Defining “Controlling Stockholder” with a 33.33 percent Threshold. Delaware courts have recognized controllers below 33.33 percent when they exert “actual control.” The proposal imposes a bright-line rule: A stockholder is a controller only if the stockholder owns a majority or holds at least one-third plus managerial authority equivalent to a majority owner. This will exclude some major stockholders (20–33 percent) from controller scrutiny, even if they exercise significant influence. Notably, it undermines cases like Tornetta v. Musk(2024), where Elon Musk was deemed a controller at just 21 percent. Under this rule, he would not have been classified as a controller at all.

Presumption of Independence for Exchange-Listed Directors. A director deemed independent under NYSE/Nasdaq rules is now presumed disinterested unless strong, particularized evidence proves otherwise. Additionally, a director’s nomination by an interested party does not, by itself, suggest the director is interested. This directly counters cases like Goldstein v. Denner, where a director’s controller-backed nomination played a key role in determining that the director wasn’t independent. This change makes it harder to challenge director independence.

“Fair as to the Corporation” Defined. The proposal defines fairness as a transaction that provides a benefit to the corporation or stockholders and is comparable to what might have been obtained in an arm’s-length deal. This codifies the two-pronged fairness test (fair price + fair process) but lacks detail compared with decades of entire fairness jurisprudence. It leaves open several questions: How “comparable” must the deal terms be? What evidence satisfies this? Courts will likely need to interpret these gaps in future litigation.

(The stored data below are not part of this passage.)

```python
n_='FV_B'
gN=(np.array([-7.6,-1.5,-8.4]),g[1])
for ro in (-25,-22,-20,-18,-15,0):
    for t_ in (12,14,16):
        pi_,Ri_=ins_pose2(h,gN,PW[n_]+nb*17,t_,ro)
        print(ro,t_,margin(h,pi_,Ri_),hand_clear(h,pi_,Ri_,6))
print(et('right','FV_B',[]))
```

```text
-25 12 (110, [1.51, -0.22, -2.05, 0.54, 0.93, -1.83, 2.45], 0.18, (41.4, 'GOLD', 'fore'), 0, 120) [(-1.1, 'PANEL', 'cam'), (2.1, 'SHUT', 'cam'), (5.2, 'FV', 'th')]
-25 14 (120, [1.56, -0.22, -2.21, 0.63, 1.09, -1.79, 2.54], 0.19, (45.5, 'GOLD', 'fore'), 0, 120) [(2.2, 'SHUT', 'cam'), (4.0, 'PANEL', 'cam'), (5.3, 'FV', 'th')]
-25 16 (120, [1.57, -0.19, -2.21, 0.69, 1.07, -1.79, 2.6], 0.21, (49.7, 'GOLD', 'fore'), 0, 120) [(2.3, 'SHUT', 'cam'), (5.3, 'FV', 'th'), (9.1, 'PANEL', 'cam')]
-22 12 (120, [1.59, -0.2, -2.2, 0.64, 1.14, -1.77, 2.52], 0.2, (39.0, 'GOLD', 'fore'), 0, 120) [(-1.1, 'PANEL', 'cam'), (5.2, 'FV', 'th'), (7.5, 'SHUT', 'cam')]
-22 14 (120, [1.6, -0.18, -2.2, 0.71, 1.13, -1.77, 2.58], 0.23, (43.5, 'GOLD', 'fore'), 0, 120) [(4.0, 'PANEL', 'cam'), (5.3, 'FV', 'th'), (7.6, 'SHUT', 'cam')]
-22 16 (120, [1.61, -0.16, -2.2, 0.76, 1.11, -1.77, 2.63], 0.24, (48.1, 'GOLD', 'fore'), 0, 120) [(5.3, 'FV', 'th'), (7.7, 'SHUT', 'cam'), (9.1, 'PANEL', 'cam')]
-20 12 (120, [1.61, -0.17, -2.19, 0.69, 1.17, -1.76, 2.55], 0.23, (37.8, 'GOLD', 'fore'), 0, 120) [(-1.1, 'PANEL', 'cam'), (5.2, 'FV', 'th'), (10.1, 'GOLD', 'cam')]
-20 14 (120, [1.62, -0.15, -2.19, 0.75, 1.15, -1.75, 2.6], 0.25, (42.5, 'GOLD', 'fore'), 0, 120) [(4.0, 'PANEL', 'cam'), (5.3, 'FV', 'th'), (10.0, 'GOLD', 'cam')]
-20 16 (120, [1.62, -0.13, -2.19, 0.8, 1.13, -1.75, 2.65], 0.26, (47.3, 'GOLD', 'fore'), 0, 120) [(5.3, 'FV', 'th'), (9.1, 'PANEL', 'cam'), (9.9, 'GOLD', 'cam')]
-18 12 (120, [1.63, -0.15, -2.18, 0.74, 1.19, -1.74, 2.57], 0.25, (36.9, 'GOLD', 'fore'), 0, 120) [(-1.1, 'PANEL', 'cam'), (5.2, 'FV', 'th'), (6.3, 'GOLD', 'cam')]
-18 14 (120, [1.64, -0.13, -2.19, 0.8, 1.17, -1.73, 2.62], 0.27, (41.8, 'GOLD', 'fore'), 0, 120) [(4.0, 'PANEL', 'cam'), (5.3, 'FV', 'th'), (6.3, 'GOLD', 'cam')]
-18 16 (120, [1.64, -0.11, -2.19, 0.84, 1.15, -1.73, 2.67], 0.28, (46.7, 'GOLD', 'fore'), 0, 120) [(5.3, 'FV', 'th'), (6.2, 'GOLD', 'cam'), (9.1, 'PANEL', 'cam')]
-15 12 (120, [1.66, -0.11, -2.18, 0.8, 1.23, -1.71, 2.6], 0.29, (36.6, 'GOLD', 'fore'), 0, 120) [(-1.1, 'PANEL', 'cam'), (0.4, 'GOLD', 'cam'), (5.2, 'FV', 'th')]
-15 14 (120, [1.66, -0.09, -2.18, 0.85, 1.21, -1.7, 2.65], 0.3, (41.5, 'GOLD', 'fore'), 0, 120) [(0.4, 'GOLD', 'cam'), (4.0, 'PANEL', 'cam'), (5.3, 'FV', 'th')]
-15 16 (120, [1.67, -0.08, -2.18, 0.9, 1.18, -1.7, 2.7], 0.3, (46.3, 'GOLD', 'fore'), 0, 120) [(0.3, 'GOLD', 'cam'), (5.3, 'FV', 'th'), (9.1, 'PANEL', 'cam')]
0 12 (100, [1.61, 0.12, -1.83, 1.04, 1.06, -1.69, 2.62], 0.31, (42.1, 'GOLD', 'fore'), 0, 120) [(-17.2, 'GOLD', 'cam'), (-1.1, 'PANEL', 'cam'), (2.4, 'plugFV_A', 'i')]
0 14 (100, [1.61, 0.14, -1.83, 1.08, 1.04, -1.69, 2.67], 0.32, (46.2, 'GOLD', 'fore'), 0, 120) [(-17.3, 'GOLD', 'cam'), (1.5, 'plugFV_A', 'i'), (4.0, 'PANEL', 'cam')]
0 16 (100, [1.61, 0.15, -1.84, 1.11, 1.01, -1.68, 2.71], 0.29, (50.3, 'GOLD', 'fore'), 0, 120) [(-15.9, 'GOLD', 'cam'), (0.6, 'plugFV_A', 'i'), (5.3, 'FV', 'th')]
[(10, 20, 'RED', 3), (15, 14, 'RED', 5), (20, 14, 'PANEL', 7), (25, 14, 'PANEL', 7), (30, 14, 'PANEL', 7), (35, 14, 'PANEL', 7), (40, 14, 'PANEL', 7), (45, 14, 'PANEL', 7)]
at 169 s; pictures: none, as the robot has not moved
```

New Definitions of “Material Interest” and “Material Relationship.” For directors, a material interest or material relationship is anything that reasonably impairs their objectivity. For stockholders, it’s defined more broadly as anything material to them personally. This replaces the fact-intensive, contextual analysis of director independence from Beam v. Stewartand In re Oracle with simplified statutory definitions. Courts may now be less willing to find conflicts unless the impairment is explicit and significant. This could potentially limit challenges to board independence.